Some may say since I’m a straight female (with bi-curiosity), I have it easy. I accepted my sex as my gender and therefore I could not possibly understand the struggle of those who don’t accept their own bodies. I can not argue with that, because it’s true. All of it. But I am also entitled to my opinions and views on the trend – because that’s EXACTLY what it is. A trend. A societal trend.
What brought on my views and opinions, you ask? Well, to be honest I’m not sure. In high school I briefly dated a guy that began living his life as a woman not long after high school. I accept her as a woman, and have no issue with that. I know someone else who identifies as a man but cross-dresses, and I’m cool with him entirely….
But then, I have another person quite close to me that was born and raised as a girl, but has decided to request being called male in the last couple years. Perhaps it would be easier for me to accept that if they lived as a male in any way whatsoever. But they don’t. They still dress as a female, live life as a female, have typically female interests and attributes. So I still use she/her and her birth-given name, much to her dissatisfaction and frustration. Defending herself, she says she doesn’t feel identifying as a male should dictate her clothing style or characteristics… that she can be a boy and still appear to be, and act female… and still demand to be called a boy. And to be honest that makes absolutely no sense to me. How can she legitimately expect to be referred to and seen as a male when she does not put off a male vibe to anyone at all? To me, it feels like she is making a mockery of the whole LGBT community, specifically the transgender part. Most of the trans people I have come in contact with will live life as the gender they feel they are. Since when did it become acceptable to just claim a gender and run with it, regardless of other behavior? It is absolutely absurd to me. Also, it is creating a lot of unnecessary confusion and controversy. Where is the line where this is considered a mental illness? Why is this newer generation so quick to make up new labels by the day to claim to be a part of? And why do people just accept this as the new norm?

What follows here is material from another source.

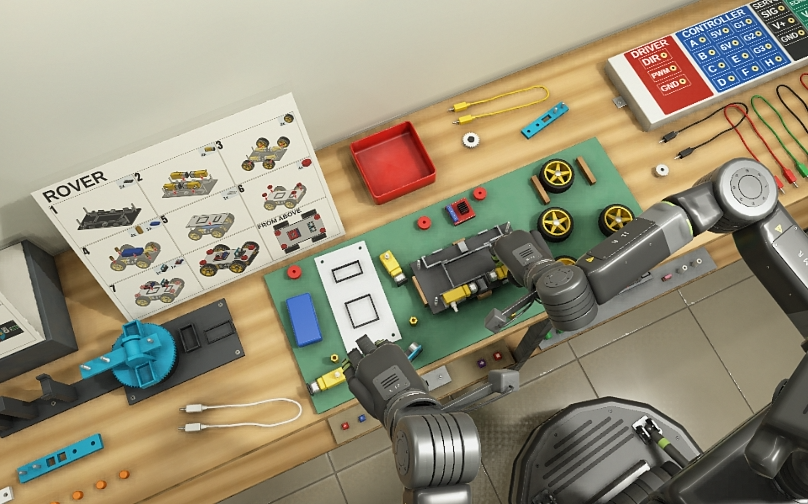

This all may seem like a crazy rant of some close-minded person who give no fucks about the LGBT community, and that’s where you’d be wrong. I accept gay, lesbian, bi, trans, etc. The ones who truly fit with that. I don’t honestly care what people choose to do in the bedroom, or what/who gets them off. I really have never understood why that’s such a discussion point. It’s no one’s business. But the gender confusion of this younger generation is a sickness, a terrible epidemic.
The reason I haven’t expressed my views sooner is because of my own internal frustration on the topic. I have tried over the last couple years to adjust and come to terms with it all. I have tried to relax and let it be. But the more I see of it, the more I can’t help but be frustrated by it. And it makes me feel like a bad person, a close-minded, unaccepting bitch. But I’ve finally decided that rather than fight myself on this, I am going to accept that this is how I think and feel about the topic, and if it costs me friendships and family members, so be it. This is who I am. Just like YOU are who you are. We can be friends, or not. The choice is yours.
PS I’m not looking for a discussion, a debate, scientific evidence that disproves my opinions, or for anyone to “enlighten” me or change my opinions. They are what they are. Take them or leave them.